Enhancing the Diversity of Spatial Relationships

Urban planning should move towards small units and towards multiple scenarios enhancing the diversity of spatial relationships that those small [spatial] units bring together into the complex structure of a city. They help the community to get involved in the process of adopting a plan, as well as simulating alternative scenarios. Compared to traditional planning tools, small intervention projects also have the ability to adapt to dynamic and unstable contexts. A small-scale project uses collaborative and participatory approaches in combination with multidisciplinarity, which leads to place-making and the strengthening of the community.

This is mostly true for the kind of participatory projects which are close to art performances in the public space, which have the ability to visualise provocative alternative scenarios and engage local participants (citizens, workers, associations).

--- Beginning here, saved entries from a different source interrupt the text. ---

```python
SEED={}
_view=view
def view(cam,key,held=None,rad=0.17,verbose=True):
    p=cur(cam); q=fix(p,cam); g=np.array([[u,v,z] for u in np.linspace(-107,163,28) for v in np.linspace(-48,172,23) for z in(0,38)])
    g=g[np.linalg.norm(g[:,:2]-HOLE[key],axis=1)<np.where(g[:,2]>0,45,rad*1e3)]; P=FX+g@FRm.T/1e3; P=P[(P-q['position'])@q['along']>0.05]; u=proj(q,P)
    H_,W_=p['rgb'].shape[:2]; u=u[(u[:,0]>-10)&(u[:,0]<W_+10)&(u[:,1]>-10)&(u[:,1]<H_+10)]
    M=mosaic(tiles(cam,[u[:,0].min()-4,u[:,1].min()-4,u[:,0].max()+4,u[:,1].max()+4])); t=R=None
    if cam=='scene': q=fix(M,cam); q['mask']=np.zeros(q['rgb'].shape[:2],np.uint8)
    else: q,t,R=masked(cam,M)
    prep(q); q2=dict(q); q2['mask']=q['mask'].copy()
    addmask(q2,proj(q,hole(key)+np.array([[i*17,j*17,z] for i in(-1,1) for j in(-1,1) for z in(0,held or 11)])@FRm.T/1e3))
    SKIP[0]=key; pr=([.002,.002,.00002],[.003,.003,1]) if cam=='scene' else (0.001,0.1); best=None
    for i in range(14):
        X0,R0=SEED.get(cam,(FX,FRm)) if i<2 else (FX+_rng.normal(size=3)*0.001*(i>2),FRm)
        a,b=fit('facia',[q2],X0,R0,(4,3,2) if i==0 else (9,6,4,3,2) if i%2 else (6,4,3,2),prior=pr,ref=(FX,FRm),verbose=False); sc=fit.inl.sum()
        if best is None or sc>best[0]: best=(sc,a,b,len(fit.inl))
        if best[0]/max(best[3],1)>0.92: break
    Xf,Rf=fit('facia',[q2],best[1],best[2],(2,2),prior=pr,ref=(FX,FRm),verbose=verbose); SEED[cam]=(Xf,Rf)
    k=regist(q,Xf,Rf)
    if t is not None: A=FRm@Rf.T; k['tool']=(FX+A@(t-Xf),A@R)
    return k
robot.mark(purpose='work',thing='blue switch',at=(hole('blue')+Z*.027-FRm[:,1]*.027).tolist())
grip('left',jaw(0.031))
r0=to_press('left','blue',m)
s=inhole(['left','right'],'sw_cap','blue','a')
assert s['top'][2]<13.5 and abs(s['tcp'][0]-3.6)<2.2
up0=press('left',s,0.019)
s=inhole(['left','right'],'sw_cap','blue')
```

They allow cooperation between planners and local units, which helps strengthen the social network, includes citizens in the process of strategic urban planning and creates a solid planning base for the city.

Art can be part of citizen intervention.

2019. Maslesa’s backyard: public presentation event for a broader audience on the intervention site. Photo by A. Cavic © Center for Spatial Research

In the last few years, small-scale projects by the Center for Spatial Research had a significant impact on space and community, involving a wide range of actors in the urban intervention process (with an emphasis on bottom-up processes) and innovations. The Center for Spatial Research is a multidisciplinary live studio project of collective “learning by doing” with international student participation and an urban acupuncture approach. It includes theoretical research, the design of a small urban intervention, and its construction (within a student workshop) at specific locations in open public space.

Some of the small scale urban intervention projects in Banja Luka are: Banja Luka’s pier (2017), #BLink urban installation (2017), Domesticating Open Public Space (2019), Open Amphitheater (2019), Maseša’s Backyard (2019), #EUREADR Library Under Treetops (2021), and Pipes Festival (2021).

Small-scale interventions in Banja Luka work togteher with citizens

#EUREADR_ Library under the treetops_ Creative chaos © Center for Spatial Research

One of the small-scale interventions in Banja Luka is the Lirbaray under tree tops.

2021. #EUREADR Library under the treetops © Center for Spatial research

With a series of small-scale urban interventions, realised within students’ workshops, the project has been expanding the network of open public spaces since 2017. It has provided new layers of the urban landscape by caring about safe and accessible public spaces released from previously abandoned, peripheral, and dangerous urban voids. Participants were faced with the challenge of critical thinking on scales of the contemporary urban environment, as well as with problems of post-transitional contemporary cities while reflecting on innovative models and proactive approaches to urban transformations.